This story is hot off the presses. Thousands of students and teachers who were out protesting a new law in Greece that would govern the functioning of Universities were brutally repressed by police. Reports are coming in that the police repression is on-going, and the arrestees are having a hard time. This situation is still developing and more details are likely to emerge over the next couple of days…
On Thursday afternoon, the government began the process of voting on the new legislation despite a enormous public outcry. Students, teachers, and academics have been involved in an ongoing struggle since May 2006 with the government, which has included occupations of schools and faculties, strikes and several demonstrations.
Today, over 35,000 students, teachers, and academics flooded the streets of Athens to participate in a public demonstration surrounding the Parliament. In front of Parliament is where the police brutality began to come into play. Some of the demonstrators purportedly clashed with police while the air was then filled with asphyxiating and tear gass, and rubber bullets were shot. This broke up the march into several factions, and a random 100 or so demonstrators who happened to be at the wrong place at the wrong time found themselves found themselves beaten and subdued by heavy police force. Several more attacks followed to break up the crowd into even smaller factions, and police began beating teachers as well as the students. Many individuals fled the scene and hid in nearby buildings to escape the situation.

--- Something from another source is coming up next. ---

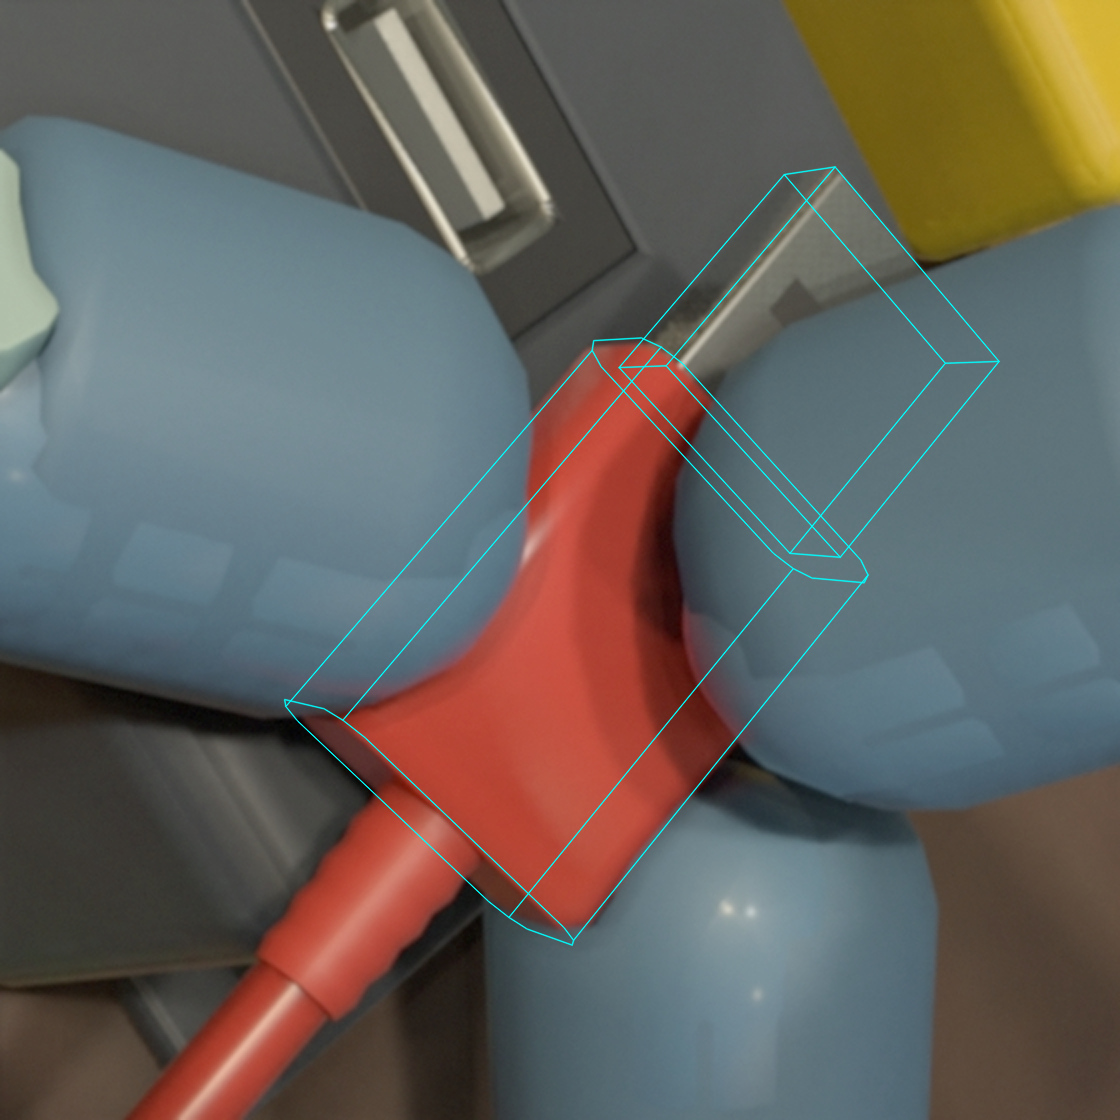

Reports from Athens police headquarters indicate that all of the 62 detainees will be considered as arrestees, 45 people have been taken to the hospital. The prosecutors are not allowing the detainees to meet with lawyers, and are preventing five injured detainees from seeking medical care at the hospital.
Rioting started in Thessaloniki city following a spontaneous solidarity march that formed in protest for the repression that had just taken place in Ahtens. Reports indicate that the riot police are spraying tear gas towards the university, and that students in the Tessaloniki Polytechnic Faculty are suffering. The university’s student radio is reporting that the tear gas has infiltrated the corridors, and that hundreds of students are trying to escape the gas, ducking into rooms or making their way on to the roof tops. 1 student has been reported to have been injured in Thessaloniki after having been hit by one of the police’s tear gas rockets.
The student radio is reporting that they feel as if they are facing only the first implications of the new legislation, and that many of the students and faculty feel as though they are now under a dictatorship.